My exercise in bracketology is to see if I can see what the Committee sees. See? And until such time as the Committee implodes itself for the love of the stats, I’ll keep on bracketologizing.
Bracket and Bubble Notes:
Finally, to the brackets we go. No change at the top. Baylor (1 seed, #1) and Kansas (1 seed, #2) will do battle in Waco on Saturday, Gonzaga (1 seed, #3) hosts the Dons of San Fran (NR) tonight and travels to BYU (7 seed, #27) on Saturday for a tough test, and San Diego St. (1 seed, #4) hosts UNLV (NR) on Saturday.
Duke (2 seed, #8) got annihilated in Raleigh last night, and also lost a basketball game to (Welcome to the Field!) NC State (Last Four In Play In, #47). Not quite a seed line drop, but Duke falls a few spots on the seed list to the final 2 seed.
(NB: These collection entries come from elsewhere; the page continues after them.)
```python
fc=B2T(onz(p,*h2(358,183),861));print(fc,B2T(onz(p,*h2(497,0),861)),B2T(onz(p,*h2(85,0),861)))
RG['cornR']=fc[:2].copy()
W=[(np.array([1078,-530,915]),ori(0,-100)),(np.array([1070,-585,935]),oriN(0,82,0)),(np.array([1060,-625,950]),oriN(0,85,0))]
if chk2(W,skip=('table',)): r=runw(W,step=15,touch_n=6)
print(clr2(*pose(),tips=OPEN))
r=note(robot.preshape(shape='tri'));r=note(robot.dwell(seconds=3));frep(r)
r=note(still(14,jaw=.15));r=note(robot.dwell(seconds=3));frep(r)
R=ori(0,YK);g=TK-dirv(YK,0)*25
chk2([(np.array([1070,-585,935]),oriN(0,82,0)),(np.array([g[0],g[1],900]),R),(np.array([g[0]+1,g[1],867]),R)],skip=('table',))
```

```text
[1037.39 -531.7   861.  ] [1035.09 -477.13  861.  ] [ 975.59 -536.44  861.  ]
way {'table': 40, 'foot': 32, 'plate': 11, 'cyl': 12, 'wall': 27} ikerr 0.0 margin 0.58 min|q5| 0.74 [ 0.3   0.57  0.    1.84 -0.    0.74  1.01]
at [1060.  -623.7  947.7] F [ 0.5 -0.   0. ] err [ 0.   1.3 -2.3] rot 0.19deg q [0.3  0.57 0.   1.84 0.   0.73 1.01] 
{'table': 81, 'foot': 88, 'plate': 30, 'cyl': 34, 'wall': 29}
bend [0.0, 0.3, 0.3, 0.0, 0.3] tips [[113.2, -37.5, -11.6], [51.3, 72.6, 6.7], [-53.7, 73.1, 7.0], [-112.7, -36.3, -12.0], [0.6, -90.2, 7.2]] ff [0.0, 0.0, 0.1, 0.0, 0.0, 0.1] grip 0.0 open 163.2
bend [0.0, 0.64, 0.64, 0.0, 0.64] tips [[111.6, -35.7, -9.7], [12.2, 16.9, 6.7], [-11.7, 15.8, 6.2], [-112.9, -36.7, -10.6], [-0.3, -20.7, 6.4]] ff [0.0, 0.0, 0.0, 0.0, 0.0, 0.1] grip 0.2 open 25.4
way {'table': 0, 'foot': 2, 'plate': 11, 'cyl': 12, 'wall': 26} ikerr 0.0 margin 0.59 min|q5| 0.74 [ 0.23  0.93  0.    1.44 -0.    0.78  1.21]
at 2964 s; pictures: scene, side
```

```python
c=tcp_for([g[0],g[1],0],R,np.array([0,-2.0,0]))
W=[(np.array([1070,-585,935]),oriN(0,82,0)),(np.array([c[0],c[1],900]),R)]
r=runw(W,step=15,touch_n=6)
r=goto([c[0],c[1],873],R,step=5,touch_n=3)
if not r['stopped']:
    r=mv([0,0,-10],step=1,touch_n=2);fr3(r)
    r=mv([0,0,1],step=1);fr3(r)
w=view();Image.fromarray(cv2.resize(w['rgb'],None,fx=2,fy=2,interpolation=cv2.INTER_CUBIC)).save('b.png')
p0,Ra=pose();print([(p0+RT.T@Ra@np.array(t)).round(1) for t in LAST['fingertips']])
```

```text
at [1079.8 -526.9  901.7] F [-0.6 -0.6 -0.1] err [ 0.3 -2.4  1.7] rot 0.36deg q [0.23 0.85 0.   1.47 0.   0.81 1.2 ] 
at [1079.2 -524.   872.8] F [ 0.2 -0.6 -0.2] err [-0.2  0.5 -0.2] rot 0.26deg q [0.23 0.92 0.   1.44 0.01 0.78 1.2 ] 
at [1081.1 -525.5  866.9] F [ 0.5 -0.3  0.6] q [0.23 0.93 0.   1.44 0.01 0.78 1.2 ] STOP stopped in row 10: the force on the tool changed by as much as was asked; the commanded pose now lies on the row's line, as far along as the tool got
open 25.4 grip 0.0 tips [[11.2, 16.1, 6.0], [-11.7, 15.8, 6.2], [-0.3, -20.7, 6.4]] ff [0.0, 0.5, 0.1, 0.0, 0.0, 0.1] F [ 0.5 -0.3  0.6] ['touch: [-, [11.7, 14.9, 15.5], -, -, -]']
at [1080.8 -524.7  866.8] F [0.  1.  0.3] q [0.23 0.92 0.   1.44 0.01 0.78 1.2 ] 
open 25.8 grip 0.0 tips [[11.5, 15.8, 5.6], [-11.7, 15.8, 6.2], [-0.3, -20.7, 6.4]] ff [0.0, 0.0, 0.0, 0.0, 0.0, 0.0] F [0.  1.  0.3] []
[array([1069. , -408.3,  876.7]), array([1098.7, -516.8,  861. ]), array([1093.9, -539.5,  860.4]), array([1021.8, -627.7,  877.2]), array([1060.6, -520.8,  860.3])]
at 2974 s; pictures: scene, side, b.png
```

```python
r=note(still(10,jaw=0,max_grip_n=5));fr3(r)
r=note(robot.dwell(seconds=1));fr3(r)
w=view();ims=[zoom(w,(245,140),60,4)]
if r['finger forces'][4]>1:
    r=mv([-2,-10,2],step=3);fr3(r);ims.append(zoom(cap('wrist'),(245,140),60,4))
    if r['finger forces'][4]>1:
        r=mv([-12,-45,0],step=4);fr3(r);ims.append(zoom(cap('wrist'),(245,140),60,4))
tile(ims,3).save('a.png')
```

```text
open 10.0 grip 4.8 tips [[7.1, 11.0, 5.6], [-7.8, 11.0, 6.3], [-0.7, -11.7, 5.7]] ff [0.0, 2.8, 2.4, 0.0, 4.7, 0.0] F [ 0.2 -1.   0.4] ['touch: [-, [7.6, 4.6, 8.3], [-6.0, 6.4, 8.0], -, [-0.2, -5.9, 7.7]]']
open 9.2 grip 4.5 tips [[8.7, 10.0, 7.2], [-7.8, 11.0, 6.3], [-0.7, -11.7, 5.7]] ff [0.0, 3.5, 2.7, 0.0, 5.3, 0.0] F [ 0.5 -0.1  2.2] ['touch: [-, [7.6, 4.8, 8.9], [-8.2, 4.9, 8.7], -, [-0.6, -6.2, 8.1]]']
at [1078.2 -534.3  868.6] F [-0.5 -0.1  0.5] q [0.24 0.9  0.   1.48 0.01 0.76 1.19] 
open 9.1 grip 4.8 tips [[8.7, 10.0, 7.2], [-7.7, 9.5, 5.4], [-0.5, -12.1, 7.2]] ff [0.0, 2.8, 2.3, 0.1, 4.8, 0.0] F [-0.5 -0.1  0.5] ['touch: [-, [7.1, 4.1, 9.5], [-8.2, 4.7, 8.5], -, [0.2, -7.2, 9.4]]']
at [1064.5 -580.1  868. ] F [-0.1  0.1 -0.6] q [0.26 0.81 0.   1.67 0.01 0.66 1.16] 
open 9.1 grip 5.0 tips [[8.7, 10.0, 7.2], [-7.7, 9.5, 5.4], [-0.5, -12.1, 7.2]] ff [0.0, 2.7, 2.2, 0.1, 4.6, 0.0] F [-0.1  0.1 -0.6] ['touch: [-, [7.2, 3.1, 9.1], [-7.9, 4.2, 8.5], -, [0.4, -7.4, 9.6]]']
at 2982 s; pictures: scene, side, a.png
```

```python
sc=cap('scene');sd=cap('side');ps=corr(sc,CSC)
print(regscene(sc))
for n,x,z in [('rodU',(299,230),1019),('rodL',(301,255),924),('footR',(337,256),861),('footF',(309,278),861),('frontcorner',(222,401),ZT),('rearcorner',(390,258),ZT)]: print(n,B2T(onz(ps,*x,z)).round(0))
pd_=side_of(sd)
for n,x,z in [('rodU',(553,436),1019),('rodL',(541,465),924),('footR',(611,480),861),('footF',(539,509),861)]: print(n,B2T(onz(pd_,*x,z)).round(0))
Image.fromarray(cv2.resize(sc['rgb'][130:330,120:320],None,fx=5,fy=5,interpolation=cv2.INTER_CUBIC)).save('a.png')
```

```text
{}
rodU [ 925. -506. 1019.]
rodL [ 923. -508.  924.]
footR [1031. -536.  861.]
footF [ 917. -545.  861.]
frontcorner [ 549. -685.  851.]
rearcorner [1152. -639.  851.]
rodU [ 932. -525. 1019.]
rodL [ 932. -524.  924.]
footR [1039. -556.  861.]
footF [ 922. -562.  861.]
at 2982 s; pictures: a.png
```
Dayton (2 seed, #5), Maryland (2 seed, #6), and Louisville (2 seed, #7) remain on the 2 line.
Creighton (3 seed, #10) keeps on winning and is putting together an impressive season as we move it to the 3 line behind steady-Eddie Florida St. (3 seed, #9). Villanova (3 seed, #11) also moves up, while Seton Hall (3 seed, #12), by virtue of stemming a recent 2-game skid with a tip-in win over Butler (5 seed, #18), remains on the 3 seed line. Penn St. (4 seed, #14) falls back a couple spots and 1 seed line after losing to Illinois (8 seed, #31).
Auburn (6 seed, #22) plummets a whopping 3 seed lines after its recent run of luck ran out and it took back to back losses to non-tournament teams in Missouri (NR) and Georgia (NR).
Richmond (Last Four In Play In, #46), winners of 5 in a row, replaces Purdue (First Four Out, #70) in the field due to the latter’s 3 losses in a row, and only being 1 game over .500, and being 7-11 in Quad 1 and 2 opportunities (and also, no doubt due to my biases overcompensating towards WAB and the resume). Georgetown (First Four Out, #71) also falls out of this iteration’s field.